Safe and trustworthy adaptation, preference learning under evolving goals, personalization with fairness and accountability, and oversight mechanisms to prevent alignment drift.
Memory-augmented systems, autonomous refinement of reasoning and representations, discovery of new strategies and skills, self-improvement loops, and emergent behaviors in open-ended settings.
Multimodal and embodied agents, robotics, adaptive perception-action loops, scientific and enterprise agents, and rigorous benchmarks for deployment in uncertain environments.
Cooperation, competition, negotiation, long-term coordination, and collective intelligence across evolving agent societies and human-AI ecosystems.
Energy-aware learning, compute-efficient inference, adaptive resource allocation, and scalable design principles for agents that endure in the real world.
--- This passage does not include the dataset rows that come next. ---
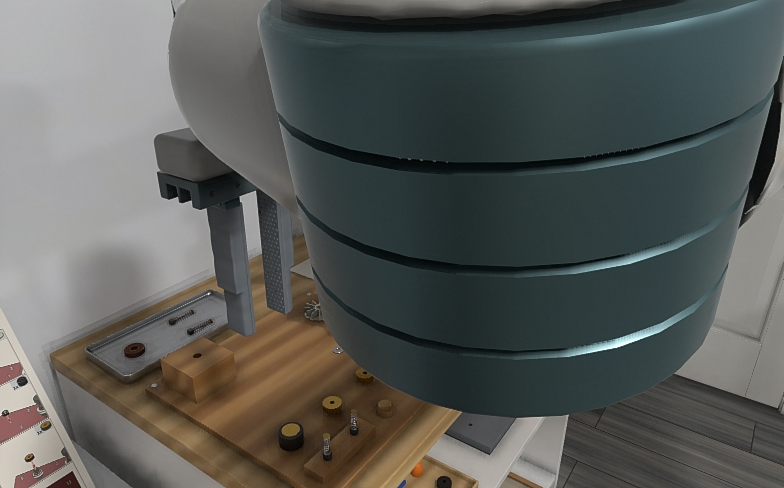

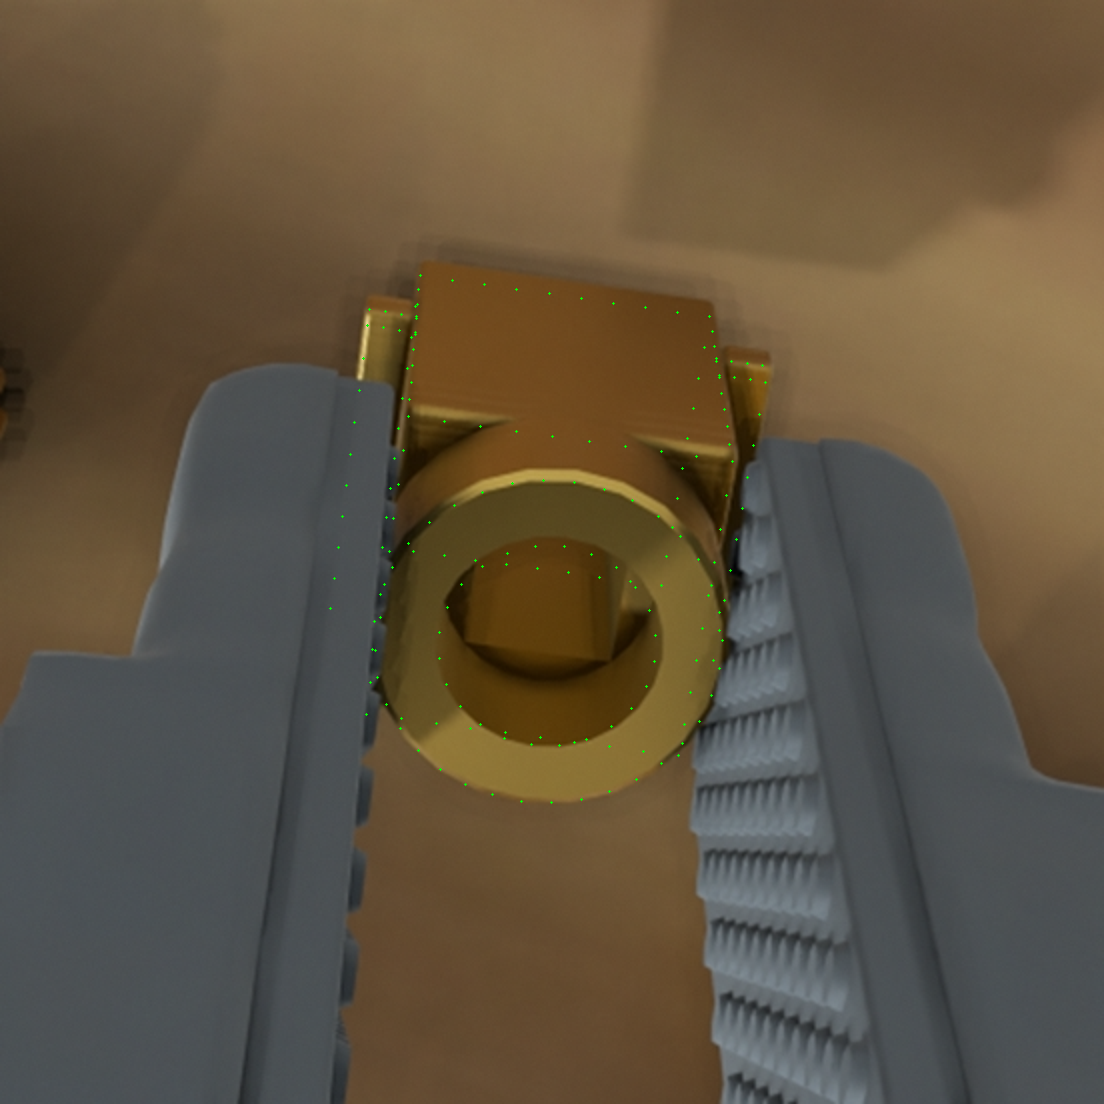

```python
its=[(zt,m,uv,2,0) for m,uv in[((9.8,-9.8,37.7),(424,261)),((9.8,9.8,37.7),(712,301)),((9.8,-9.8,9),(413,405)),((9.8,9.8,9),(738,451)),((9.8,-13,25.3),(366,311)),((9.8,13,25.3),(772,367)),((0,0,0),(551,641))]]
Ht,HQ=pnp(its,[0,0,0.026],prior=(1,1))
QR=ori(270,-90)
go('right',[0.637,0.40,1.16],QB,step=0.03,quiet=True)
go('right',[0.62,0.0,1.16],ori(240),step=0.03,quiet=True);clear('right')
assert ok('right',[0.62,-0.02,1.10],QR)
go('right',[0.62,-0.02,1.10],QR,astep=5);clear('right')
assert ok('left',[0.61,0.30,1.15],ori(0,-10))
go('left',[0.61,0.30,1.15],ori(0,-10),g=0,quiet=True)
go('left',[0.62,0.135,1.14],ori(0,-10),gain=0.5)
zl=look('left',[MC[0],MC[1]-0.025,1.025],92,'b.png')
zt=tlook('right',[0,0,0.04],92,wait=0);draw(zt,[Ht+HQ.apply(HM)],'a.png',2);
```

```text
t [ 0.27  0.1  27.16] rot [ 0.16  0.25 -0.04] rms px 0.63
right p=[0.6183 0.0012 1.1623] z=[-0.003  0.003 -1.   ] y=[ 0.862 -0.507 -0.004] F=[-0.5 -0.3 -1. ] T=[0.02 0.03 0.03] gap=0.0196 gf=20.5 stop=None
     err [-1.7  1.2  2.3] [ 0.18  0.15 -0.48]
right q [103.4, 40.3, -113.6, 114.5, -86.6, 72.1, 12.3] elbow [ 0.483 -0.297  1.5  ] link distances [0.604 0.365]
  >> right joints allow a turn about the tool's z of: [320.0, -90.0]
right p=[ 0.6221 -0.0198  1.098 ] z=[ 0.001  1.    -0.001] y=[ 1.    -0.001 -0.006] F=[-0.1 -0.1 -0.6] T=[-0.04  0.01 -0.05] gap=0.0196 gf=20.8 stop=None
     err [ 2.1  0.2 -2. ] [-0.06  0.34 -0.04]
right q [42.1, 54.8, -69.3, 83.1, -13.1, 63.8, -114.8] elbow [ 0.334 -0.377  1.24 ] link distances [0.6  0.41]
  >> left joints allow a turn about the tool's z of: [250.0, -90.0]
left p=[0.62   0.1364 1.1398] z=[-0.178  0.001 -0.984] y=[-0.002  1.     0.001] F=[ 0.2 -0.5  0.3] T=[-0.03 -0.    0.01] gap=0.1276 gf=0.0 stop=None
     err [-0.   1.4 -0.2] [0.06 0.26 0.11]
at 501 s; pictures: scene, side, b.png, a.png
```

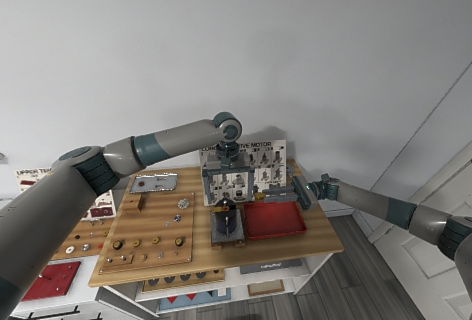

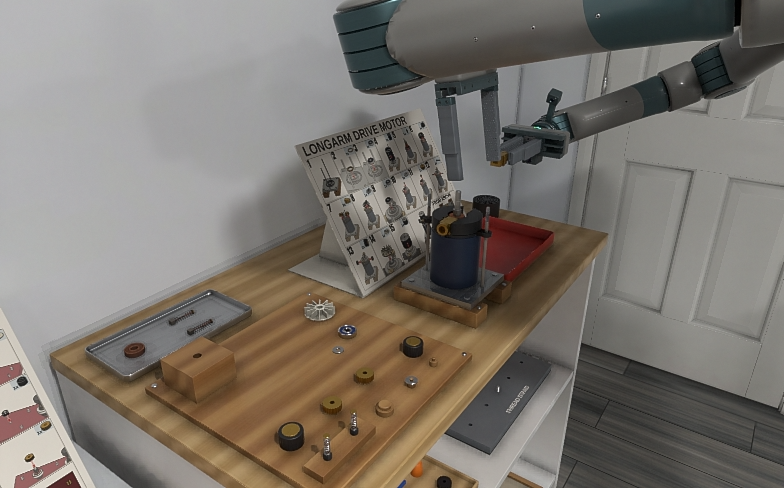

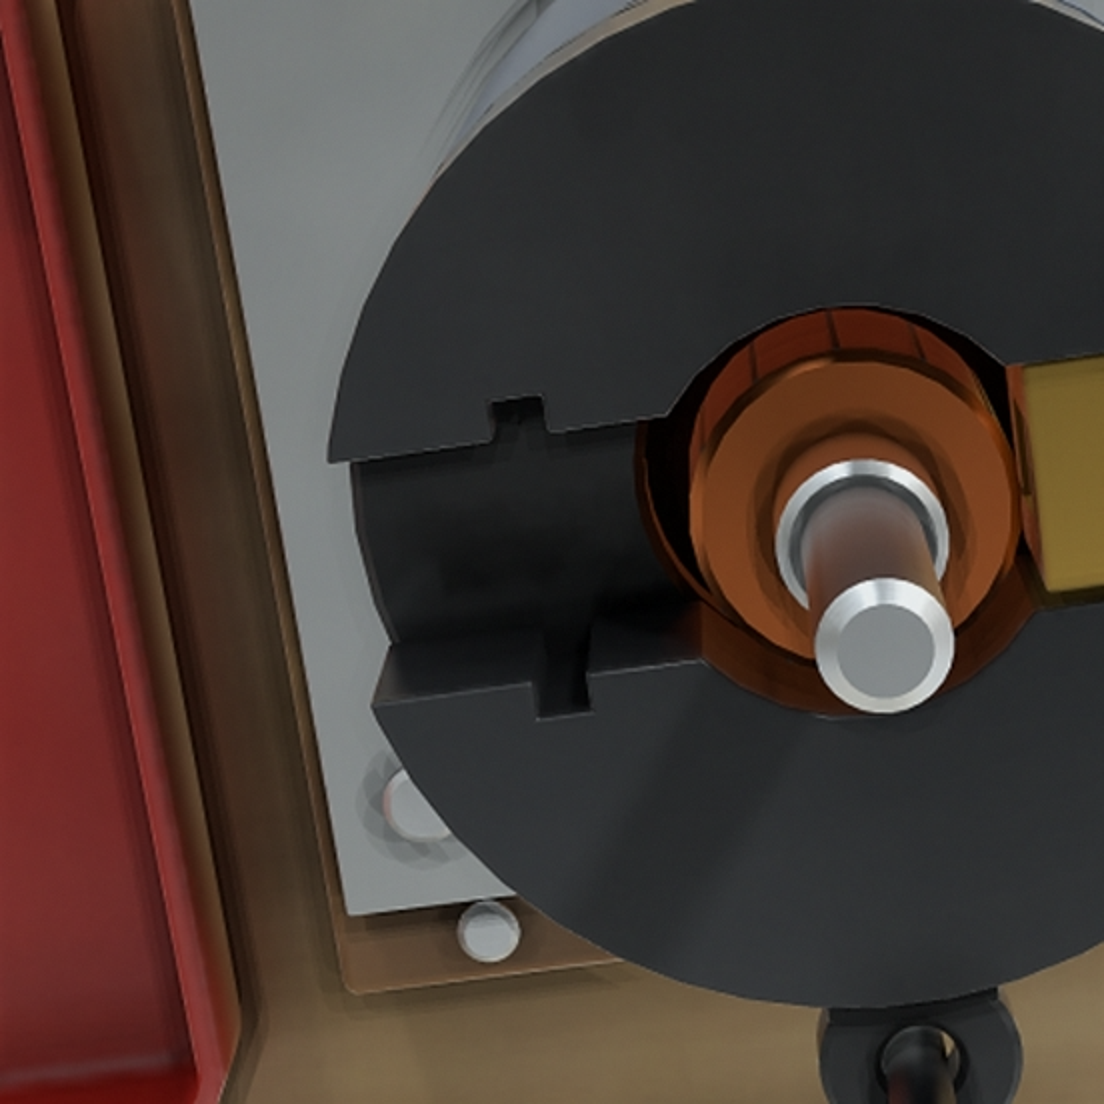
Metrics and testbeds for adaptability, persistence, alignment, and safety across long horizons, enabling systematic assessment and comparison of approaches.
Call For Papers
The Workshop on Lifelong Agent @ ICLR 2026 invites submissions on the development of lifelong agents that can continuously learn, maintain stable alignment, and sustainably evolve over extended deployment. We welcome novel architectures, algorithms, theoretical analyses, empirical studies, benchmarks, and real-world applications spanning topics such as agent post-training, agentic RL, user-agent alignment, self-evolving agents, embodied lifelong agents, and agents for science. Submissions must present original, unpublished research.
Key Dates
- Suggested Submission Date for Workshop Contributions: February 15, 2026, AoE
- Mandatory Accept/Reject Notification Date: March 1, 2026, AoE
- Workshop Date: April 26 or April 27, 2026
Submission Site
Submissions will be managed via OpenReview. Papers will remain private during the review process. All authors must maintain up-to-date OpenReview profiles to ensure proper conflict-of-interest management and paper matching. Incomplete profiles may result in desk rejection.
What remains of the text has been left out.